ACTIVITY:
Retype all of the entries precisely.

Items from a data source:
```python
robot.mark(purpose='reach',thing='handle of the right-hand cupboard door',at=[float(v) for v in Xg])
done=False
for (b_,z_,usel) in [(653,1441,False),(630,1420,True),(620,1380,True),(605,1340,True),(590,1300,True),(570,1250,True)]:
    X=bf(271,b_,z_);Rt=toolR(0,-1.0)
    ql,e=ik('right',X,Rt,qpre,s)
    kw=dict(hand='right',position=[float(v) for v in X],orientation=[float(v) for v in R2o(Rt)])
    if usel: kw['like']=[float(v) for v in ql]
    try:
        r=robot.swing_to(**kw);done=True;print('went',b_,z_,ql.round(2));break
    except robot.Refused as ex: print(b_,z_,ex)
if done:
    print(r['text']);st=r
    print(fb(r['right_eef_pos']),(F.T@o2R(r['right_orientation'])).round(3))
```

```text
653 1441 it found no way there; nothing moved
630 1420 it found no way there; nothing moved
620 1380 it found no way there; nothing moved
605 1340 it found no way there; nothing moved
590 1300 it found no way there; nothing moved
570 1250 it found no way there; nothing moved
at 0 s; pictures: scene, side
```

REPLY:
```python
robot.mark(purpose='reach',thing='handle of the right-hand cupboard door',at=[float(v) for v in Xg])
done=False
for (b_,z_,usel) in [(653,1441,False),(630,1420,True),(620,1380,True),(605,1340,True),(590,1300,True),(570,1250,True)]:
    X=bf(271,b_,z_);Rt=toolR(0,-1.0)
    ql,e=ik('right',X,Rt,qpre,s)
    kw=dict(hand='right',position=[float(v) for v in X],orientation=[float(v) for v in R2o(Rt)])
    if usel: kw['like']=[float(v) for v in ql]
    try:
        r=robot.swing_to(**kw);done=True;print('went',b_,z_,ql.round(2));break
    except robot.Refused as ex: print(b_,z_,ex)
if done:
    print(r['text']);st=r
    print(fb(r['right_eef_pos']),(F.T@o2R(r['right_orientation'])).round(3))
```

```text
653 1441 it found no way there; nothing moved
630 1420 it found no way there; nothing moved
620 1380 it found no way there; nothing moved
605 1340 it found no way there; nothing moved
590 1300 it found no way there; nothing moved
570 1250 it found no way there; nothing moved
at 0 s; pictures: scene, side
```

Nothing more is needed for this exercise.